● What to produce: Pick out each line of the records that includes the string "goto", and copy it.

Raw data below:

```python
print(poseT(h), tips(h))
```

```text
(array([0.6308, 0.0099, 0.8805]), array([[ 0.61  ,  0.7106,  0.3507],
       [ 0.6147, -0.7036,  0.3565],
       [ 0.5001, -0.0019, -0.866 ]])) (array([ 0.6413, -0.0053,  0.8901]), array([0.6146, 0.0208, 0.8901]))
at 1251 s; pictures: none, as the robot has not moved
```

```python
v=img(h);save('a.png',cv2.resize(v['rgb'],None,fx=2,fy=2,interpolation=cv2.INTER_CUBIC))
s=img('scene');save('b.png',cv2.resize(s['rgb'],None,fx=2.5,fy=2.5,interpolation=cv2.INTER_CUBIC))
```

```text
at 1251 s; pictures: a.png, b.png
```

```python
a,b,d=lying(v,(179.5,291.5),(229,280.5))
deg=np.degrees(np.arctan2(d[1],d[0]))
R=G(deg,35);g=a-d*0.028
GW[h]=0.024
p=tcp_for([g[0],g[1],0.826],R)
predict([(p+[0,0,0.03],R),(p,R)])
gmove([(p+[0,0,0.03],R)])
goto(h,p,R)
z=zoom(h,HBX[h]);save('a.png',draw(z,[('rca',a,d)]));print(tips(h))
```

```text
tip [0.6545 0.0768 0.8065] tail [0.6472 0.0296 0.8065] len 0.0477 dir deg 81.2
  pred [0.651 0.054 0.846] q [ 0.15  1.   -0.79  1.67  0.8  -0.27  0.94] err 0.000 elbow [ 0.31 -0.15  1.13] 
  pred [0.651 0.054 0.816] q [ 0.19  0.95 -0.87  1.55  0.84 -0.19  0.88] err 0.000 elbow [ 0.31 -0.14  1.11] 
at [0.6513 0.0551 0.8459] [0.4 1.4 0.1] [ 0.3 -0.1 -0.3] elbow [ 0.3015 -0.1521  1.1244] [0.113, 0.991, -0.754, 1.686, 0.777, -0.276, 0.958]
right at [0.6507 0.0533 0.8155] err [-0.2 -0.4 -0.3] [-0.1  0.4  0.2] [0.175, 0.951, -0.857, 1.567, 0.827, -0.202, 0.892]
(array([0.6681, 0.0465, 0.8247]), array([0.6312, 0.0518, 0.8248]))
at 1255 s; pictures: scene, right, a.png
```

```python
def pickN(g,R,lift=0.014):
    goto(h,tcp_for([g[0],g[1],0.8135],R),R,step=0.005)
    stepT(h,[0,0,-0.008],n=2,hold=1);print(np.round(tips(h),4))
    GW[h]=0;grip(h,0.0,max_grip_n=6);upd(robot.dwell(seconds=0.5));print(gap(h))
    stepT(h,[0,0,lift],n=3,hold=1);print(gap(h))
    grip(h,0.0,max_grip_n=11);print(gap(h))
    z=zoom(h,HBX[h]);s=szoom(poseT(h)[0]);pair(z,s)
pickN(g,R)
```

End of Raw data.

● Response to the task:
goto(h,p,R)
    goto(h,tcp_for([g[0],g[1],0.8135],R),R,step=0.005)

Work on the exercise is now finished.